Sonho Lúcido

O vento se dispersa como um lastro

e desce pela orla das árvores azuis ao crepúsculo. Não muito mais entre a névoa, o silêncio focado nas luzes distantes. Narro um sonho lúcido, aquela margem em que se pode escolher o destino. Um compromisso com o real, passear pelas sombras aneladas de um jardim que não existe.
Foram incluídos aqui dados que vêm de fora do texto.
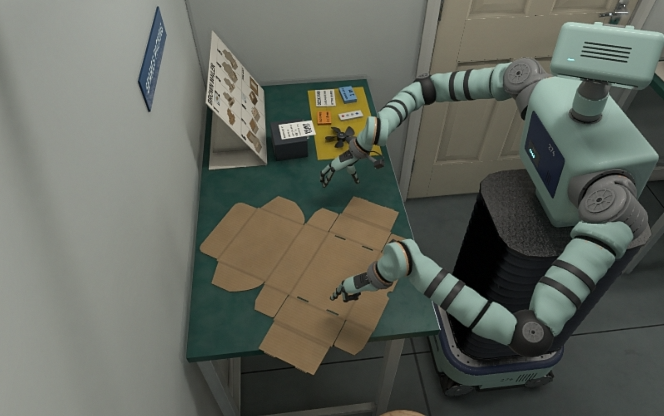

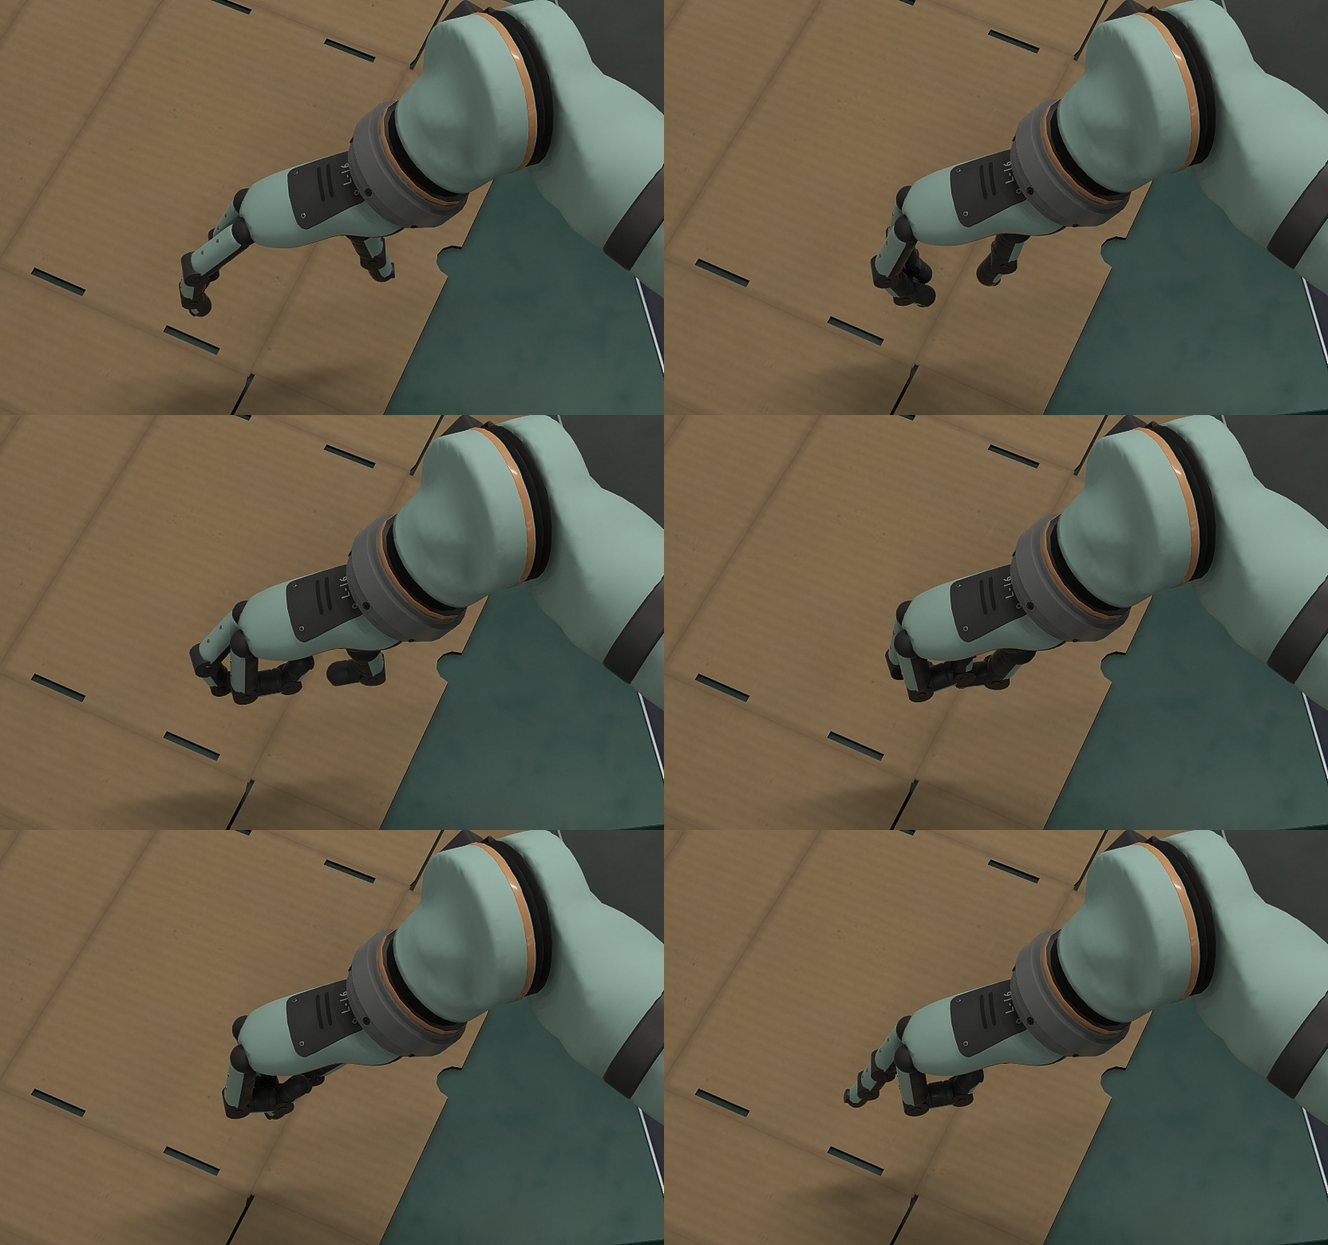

Unidos os lábios às palavras ou os dedos aos dedos, nenhum espaço para inscrever o corpo sob a leveza de um vértice. Talvez se dilua o tempo na aproximação à morte consciente, o que gostaríamos de saber para descrever aos olhos.

As folhas aspergem o hálito da noite

e o ar marítimo regressa à marginal num torpor insone. As janelas estão fechadas e os objectos não se distinguem nos filtros da neblina. O lugar do próprio sonho aonde se vai, correndo pelas escadas para inventar a última narração possível. O areal que foi a nossa história, talvez as horas vividas num café, aqueles dias num hotel do mundo, quando se parte em viagem por um assédio ou por nada. Mesmo as palavras de um alfabeto que não existe. Isso, o que levamos da vigília com as veias. Até ao sonho lúcido para descrever aos olhos.